= John Ralston Williams =

Canadian-American physician

John Ralston Williams (December 27, 1874 - December 27, 1965) was a Canadian-American physician who was an instrumental figure in the public health of Rochester, New York.

Williams was born in Renfrew, Ontario, one of nine children of a baker. After several moves, the family settled in Rochester when Williams was a teenager.

Despite not finishing high school, and a series of miscellaneous jobs as a young adult, Williams wanted to be a doctor. He saved his money, and he eventually was accepted at the University of Michigan at the age of 25. He graduated in 1903 at the top of his class. Armed with his medical degree, he opened an office in Rochester in 1904.

One of his early successes was an extensive study into the safety of milk supplies in Rochester. He found that many homes had insufficient refrigeration, and suppliers were using inefficient methods of distribution. Although Rochester never fully adopted his suggestions, his study was influential nationally in the effort to improve refrigeration standards.

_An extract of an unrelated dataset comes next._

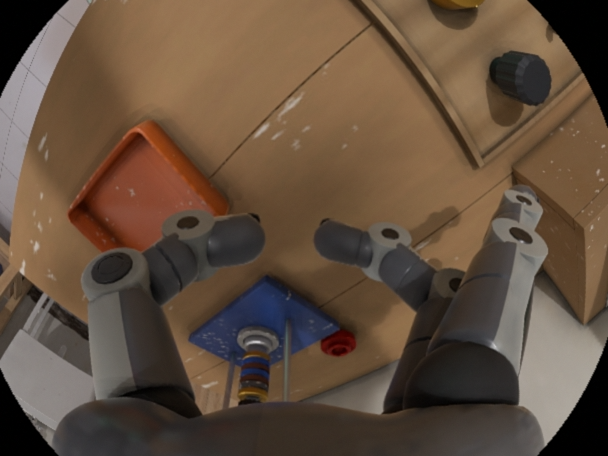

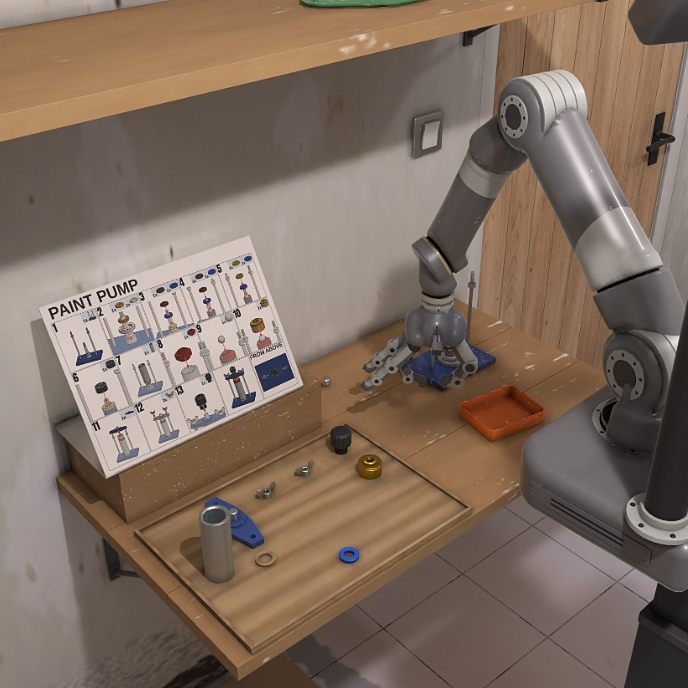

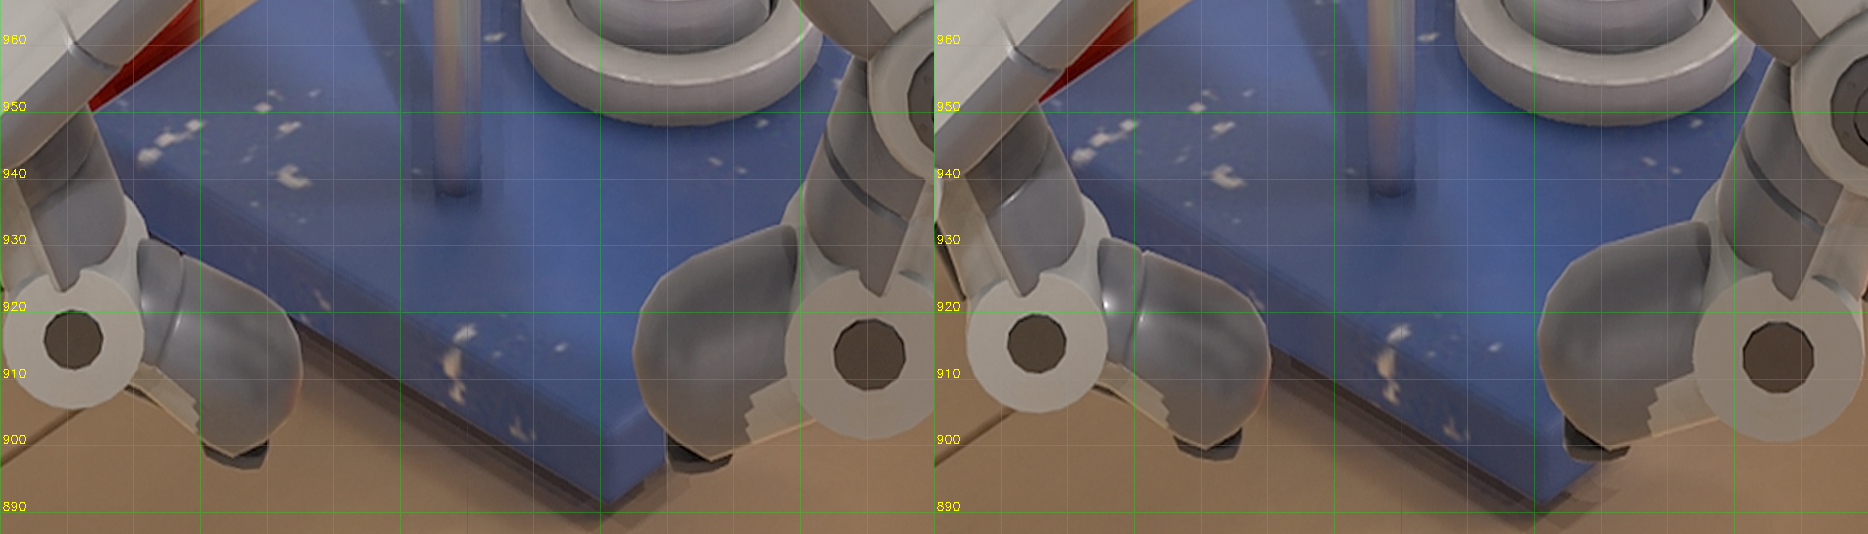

By 1916, he had been appointed chief of medicine at Highland Hospital, where he spearheaded the establishment of the first hospital division dedicated to the study of diabetes and other metabolic disorders. In 1922, Williams became the first American physician to administer insulin, ordering a supply from Frederick Banting in Toronto. Williams' patient was James D. Havens, aged 22, who would go on to become a well-known woodcut artist. Havens was the second American to receive insulin treatment, the first to do so without traveling to Canada.

Williams would remain at Highland for thirty years; during those years, and after stepping down, he was also a force in Rochester civic life. In 1932, for instance, he took a strong interest in the then-fledgling Rochester Municipal Museum. He joined and chaired the Rochester Museum Association, an organization formed to ensure the museum's survival. In 1935, after the effort was successful, he became chairman of the Municipal Museum Commission, remaining in that position until just a few years before his death. The museum later became the Rochester Museum and Science Center, and Williams was chairman of the committee that oversaw the design and erection of the museum's current building on East Avenue.

Williams was also responsible for placing tens of thousands of oak and other trees at the current site of Oak Hill Country Club, when the country club moved from Oak Hill near the Genesee River to a new space in Pittsford (in a land swap with the University of Rochester). The land had been farmed-out when the swap occurred, and while Williams didn't design the courses, he did extensive research into trees and which ones would thrive best in the local climate; many, if not most, of the majestic oaks that today make Oak Hill's courses so challenging and scenic were grown from seedlings in Williams' back yard.

Williams had two sons by his wife Ethel.